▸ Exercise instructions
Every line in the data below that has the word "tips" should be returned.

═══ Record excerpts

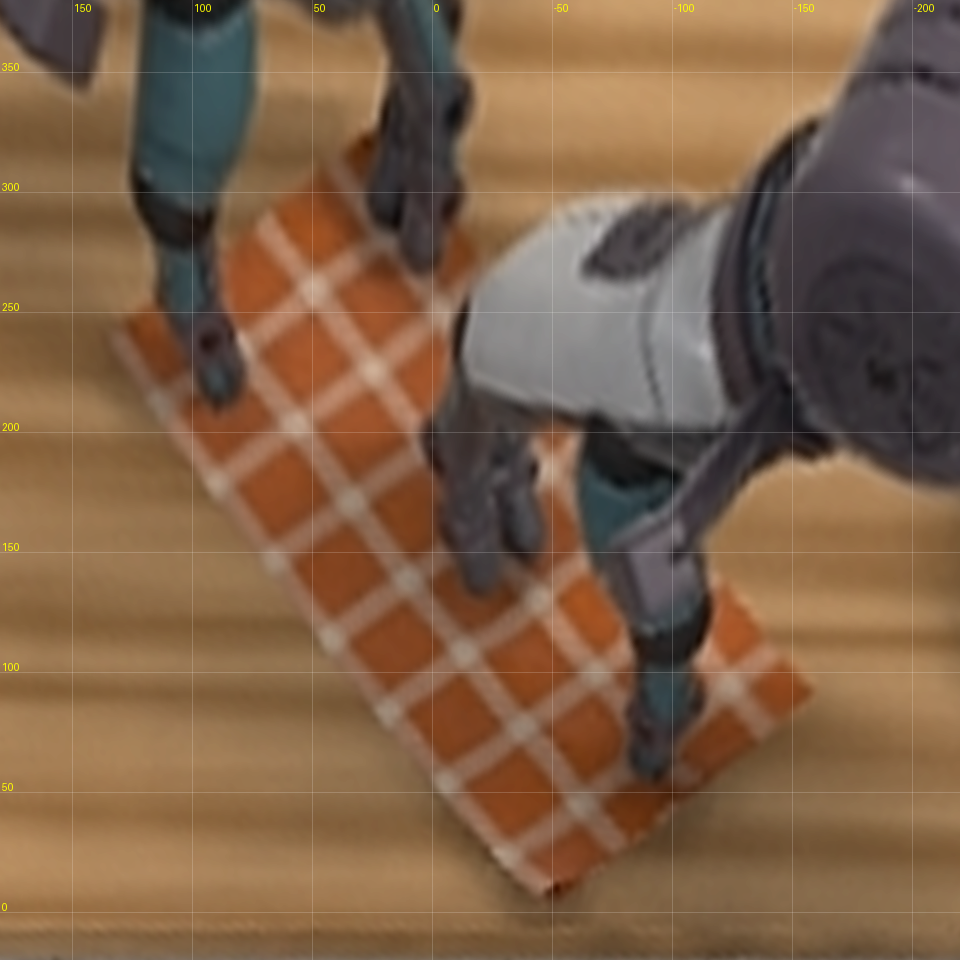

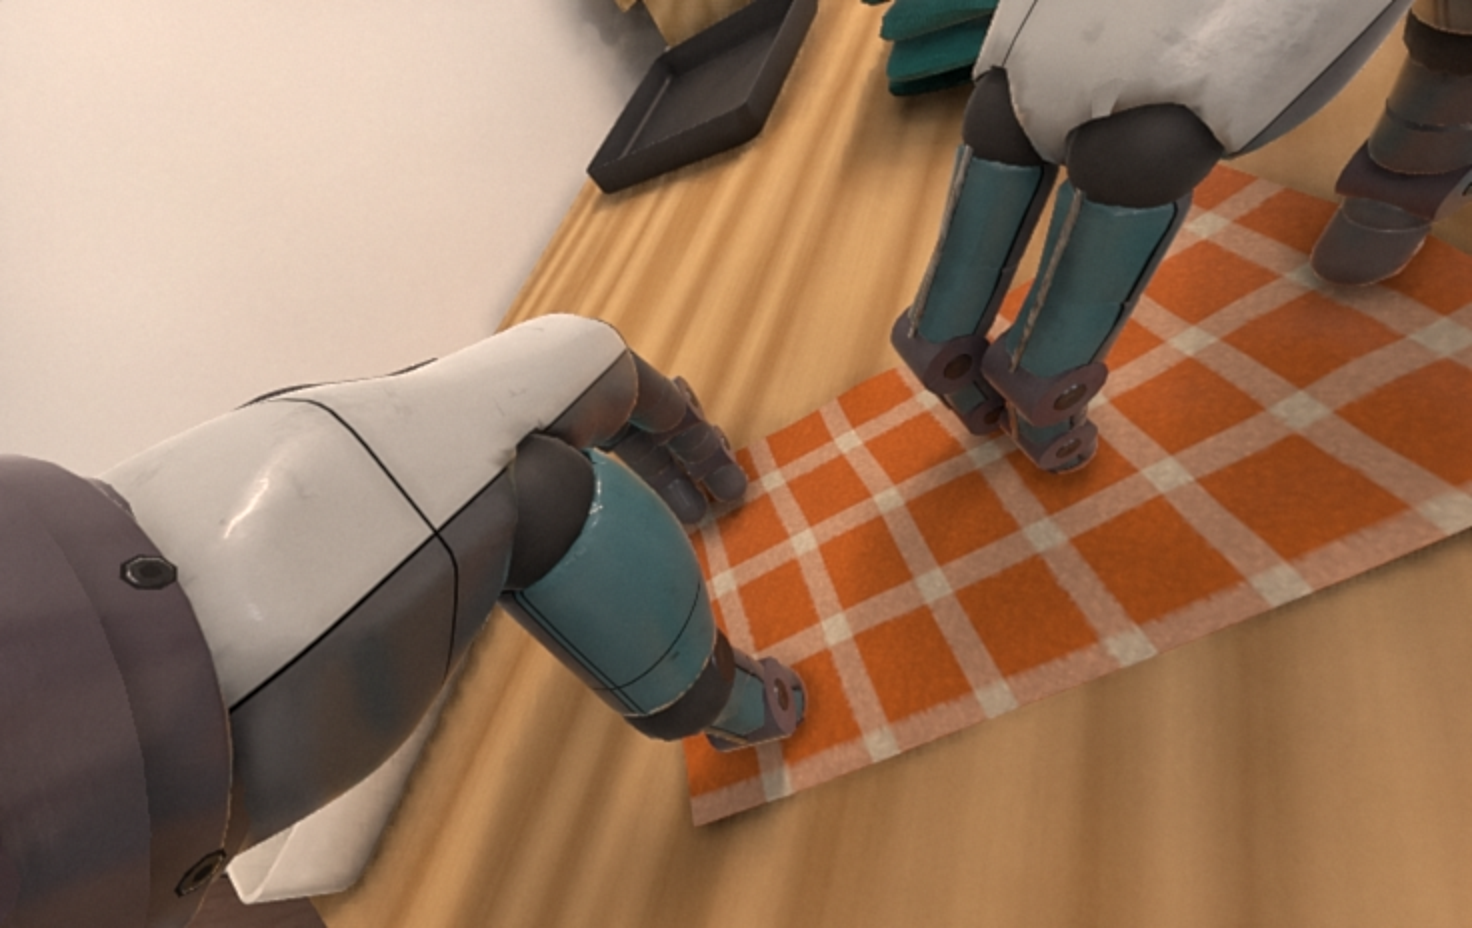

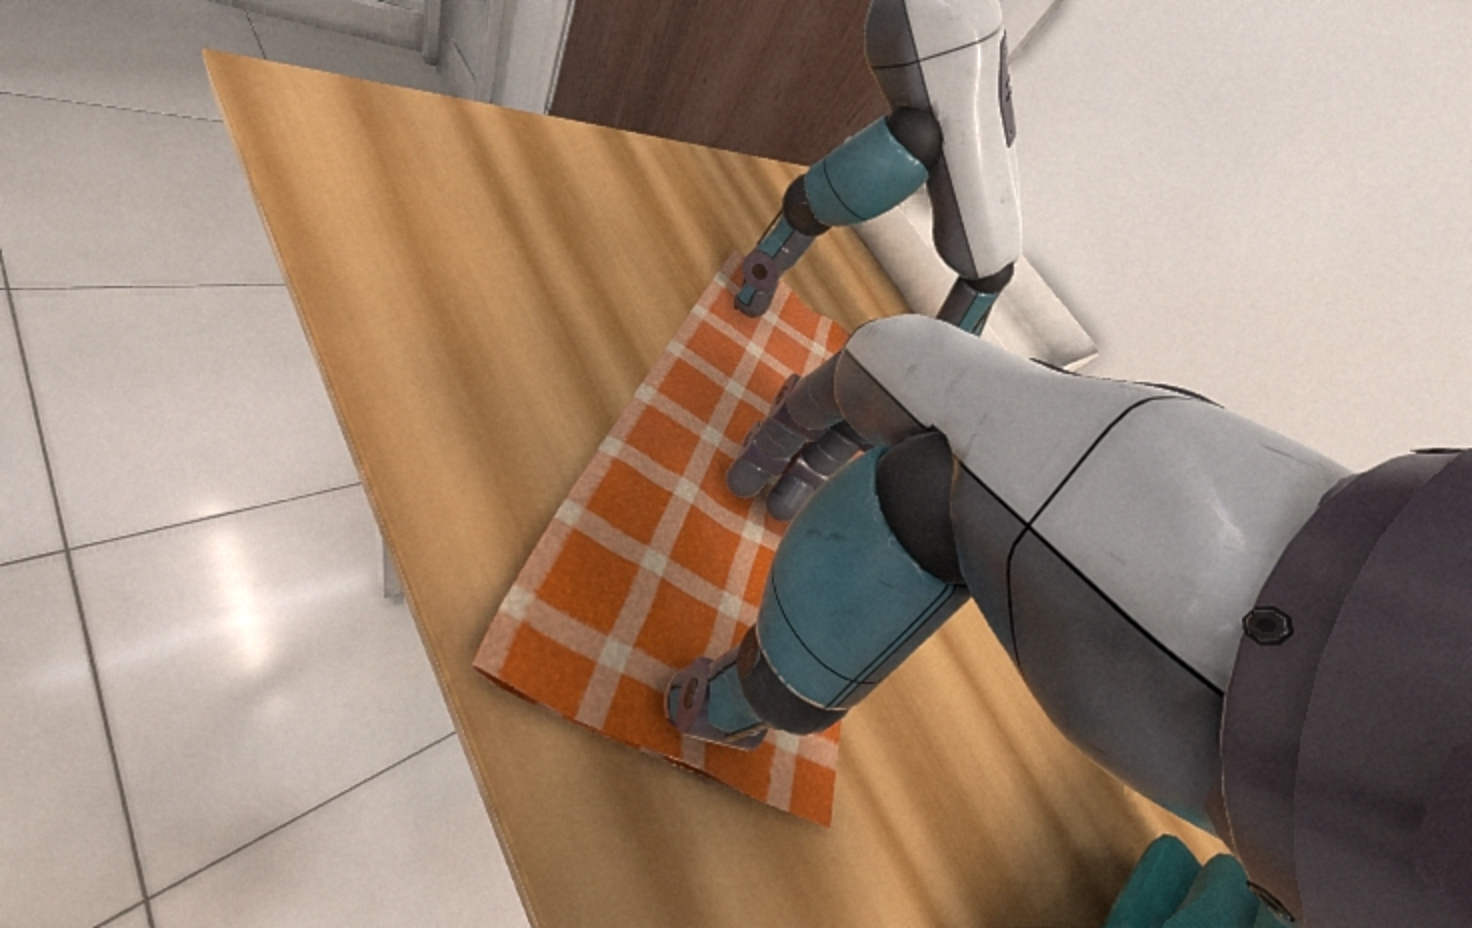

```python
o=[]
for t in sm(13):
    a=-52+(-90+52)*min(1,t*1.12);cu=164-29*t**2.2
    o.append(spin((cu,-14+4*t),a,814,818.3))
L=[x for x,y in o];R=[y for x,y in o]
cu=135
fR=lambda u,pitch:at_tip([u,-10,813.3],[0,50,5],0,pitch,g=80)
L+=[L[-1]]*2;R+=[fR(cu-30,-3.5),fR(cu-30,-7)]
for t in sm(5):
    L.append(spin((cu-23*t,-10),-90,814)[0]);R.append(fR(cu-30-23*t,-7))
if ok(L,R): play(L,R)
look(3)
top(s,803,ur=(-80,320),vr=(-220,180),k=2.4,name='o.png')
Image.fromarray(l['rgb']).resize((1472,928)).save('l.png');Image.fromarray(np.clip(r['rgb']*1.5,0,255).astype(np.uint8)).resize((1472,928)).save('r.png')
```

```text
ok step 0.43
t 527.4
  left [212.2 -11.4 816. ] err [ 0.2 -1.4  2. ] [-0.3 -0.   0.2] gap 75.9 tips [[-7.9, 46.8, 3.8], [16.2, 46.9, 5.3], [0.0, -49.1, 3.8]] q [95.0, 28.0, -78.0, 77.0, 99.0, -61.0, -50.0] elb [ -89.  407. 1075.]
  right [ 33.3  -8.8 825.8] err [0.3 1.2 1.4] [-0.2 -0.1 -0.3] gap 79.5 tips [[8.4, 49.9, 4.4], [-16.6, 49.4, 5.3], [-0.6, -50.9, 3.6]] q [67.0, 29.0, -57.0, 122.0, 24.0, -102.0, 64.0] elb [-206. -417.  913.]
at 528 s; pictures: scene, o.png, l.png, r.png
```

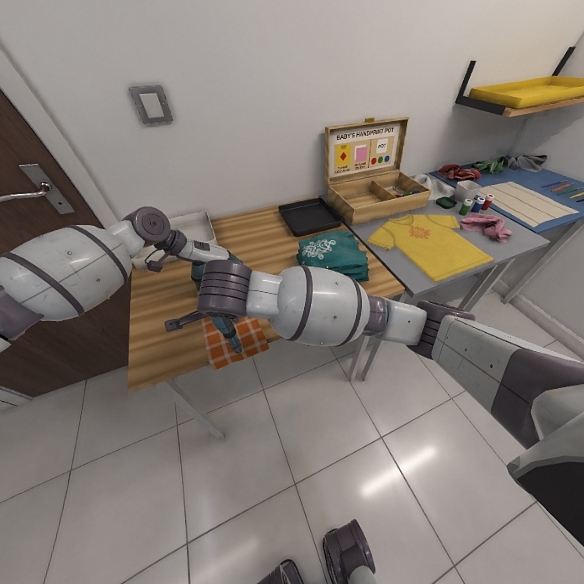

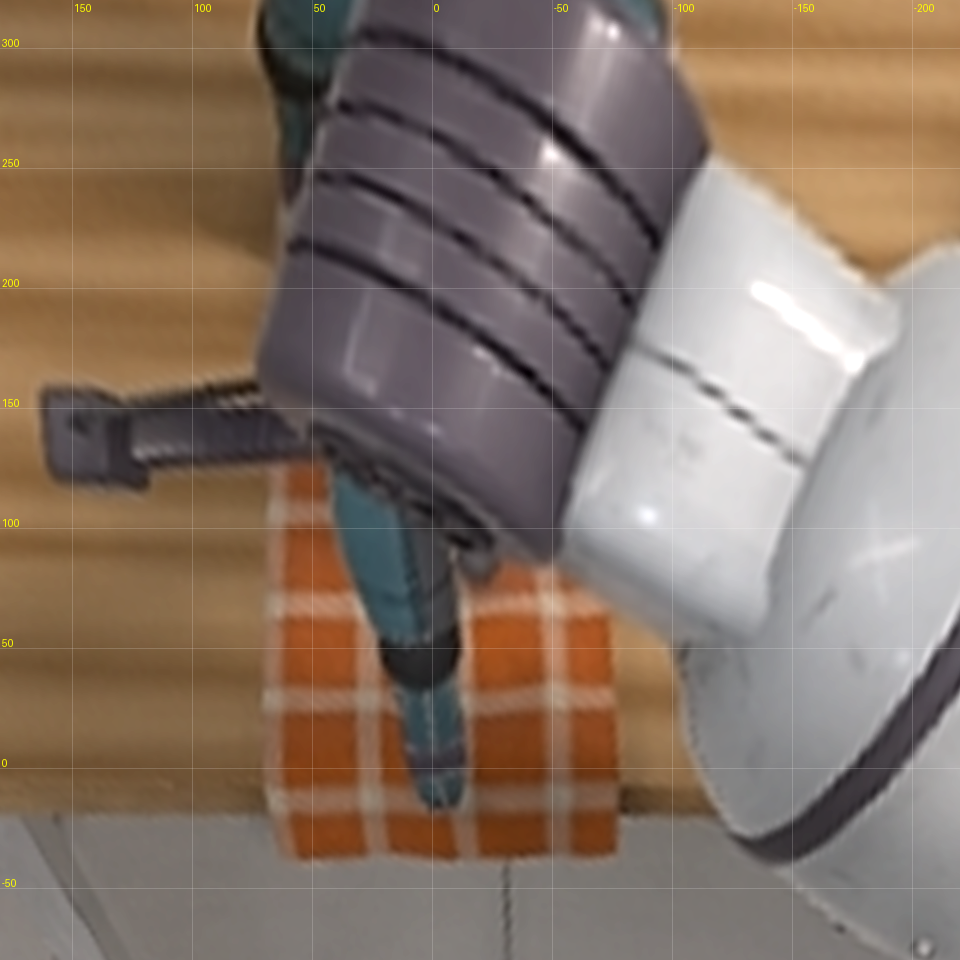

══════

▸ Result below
  left [212.2 -11.4 816. ] err [ 0.2 -1.4  2. ] [-0.3 -0.   0.2] gap 75.9 tips [[-7.9, 46.8, 3.8], [16.2, 46.9, 5.3], [0.0, -49.1, 3.8]] q [95.0, 28.0, -78.0, 77.0, 99.0, -61.0, -50.0] elb [ -89.  407. 1075.]
  right [ 33.3  -8.8 825.8] err [0.3 1.2 1.4] [-0.2 -0.1 -0.3] gap 79.5 tips [[8.4, 49.9, 4.4], [-16.6, 49.4, 5.3], [-0.6, -50.9, 3.6]] q [67.0, 29.0, -57.0, 122.0, 24.0, -102.0, 64.0] elb [-206. -417.  913.]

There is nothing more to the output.